Мы начали читать его медицинскую карту. Здесь было все, что полагается: год рождения, пол, расовые признаки, особенности телосложения, темперамент, группа крови, наследственность, перенесенные болезни (как у всех людей этой профессии, их оказалось немало) и так далее. Все необходимое я занес в свою картотеку. Единственное, что меня несколько смутило, – его год рождения. Но я вспомнил, как, еще работая ассистентом, слышал, да и сам не раз замечал, что сотрудники Службы жертв-добровольцев выглядят, как правило, лет на десять старше, чем в действительности. Записав необходимое, я вновь повернулся к испытуемому, который уже начал ерзать в кресле:

– Ну и как теперь?

Он радостно засмеялся:

– Знаете, до того хорошо! Просто никогда мне так хорошо не было. А уж как я боялся…

Подействовало! Мы приготовились внимательно слушать. Но сердце у меня колотилось. А вдруг он ничего не скажет? Может быть, ему просто нечего скрывать. Или он заранее решил говорить только о пустяках. Как я смогу тогда убедить Риссена и, главное, себя самого? Теория остается теорией, пока она не проверена на практике. А что, если я вообще ошибся?

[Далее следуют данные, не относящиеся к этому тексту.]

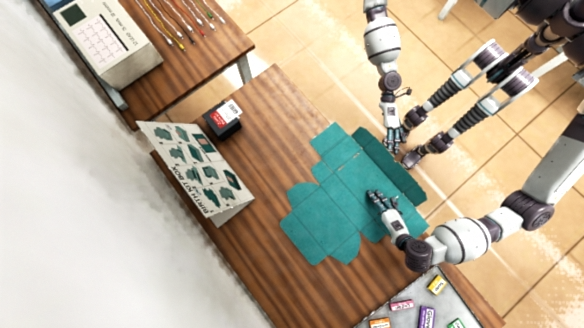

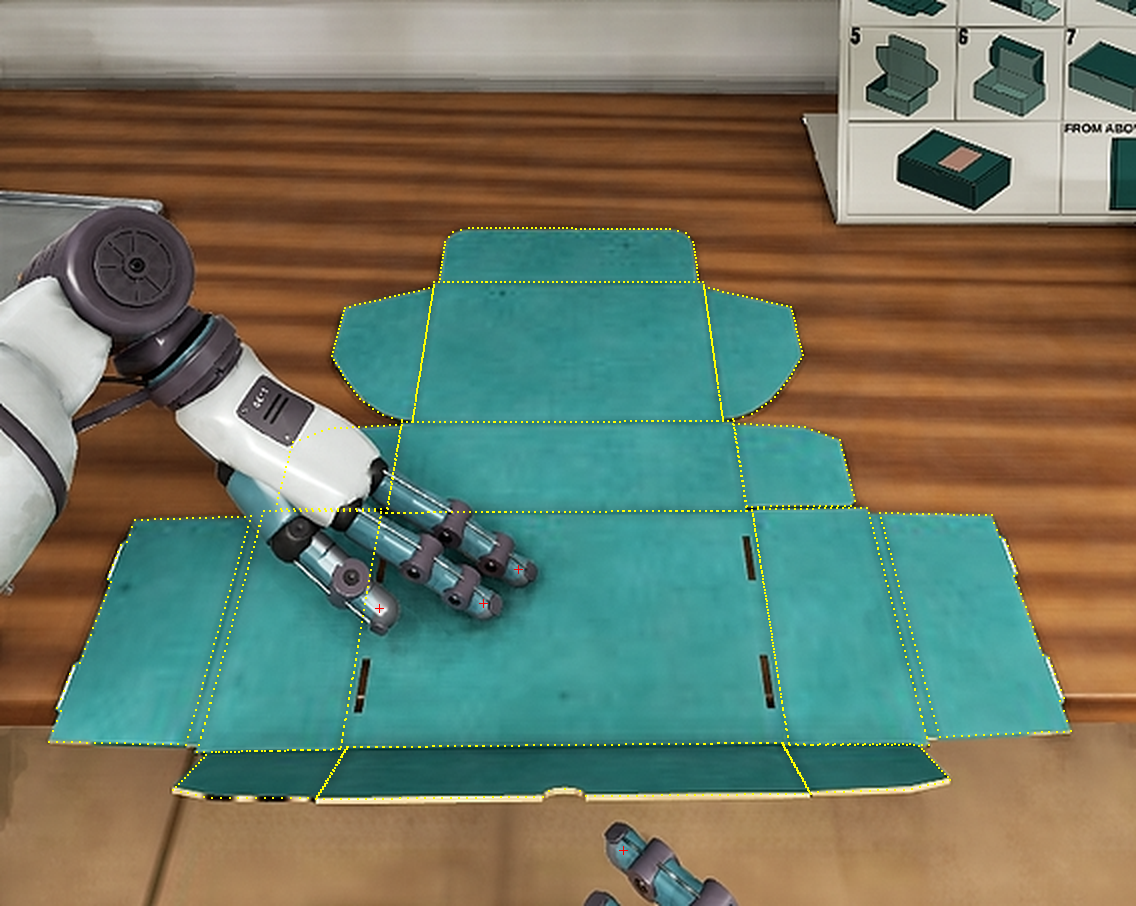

И тут вдруг случилось нечто совершенно неожиданное. Испытуемый, этот высокий, крупный мужчина, начал жалко всхлипывать. Он сполз вниз и, безвольно повиснув на подлокотниках кресла, стал с протяжным стоном раскачиваться взад и вперед. От стыда за него я буквально не знал, куда деваться. Но Риссен, нужно признать, вел себя великолепно. Не сомневаюсь, что он тоже испытывал неловкость, но ничем этого не выдал.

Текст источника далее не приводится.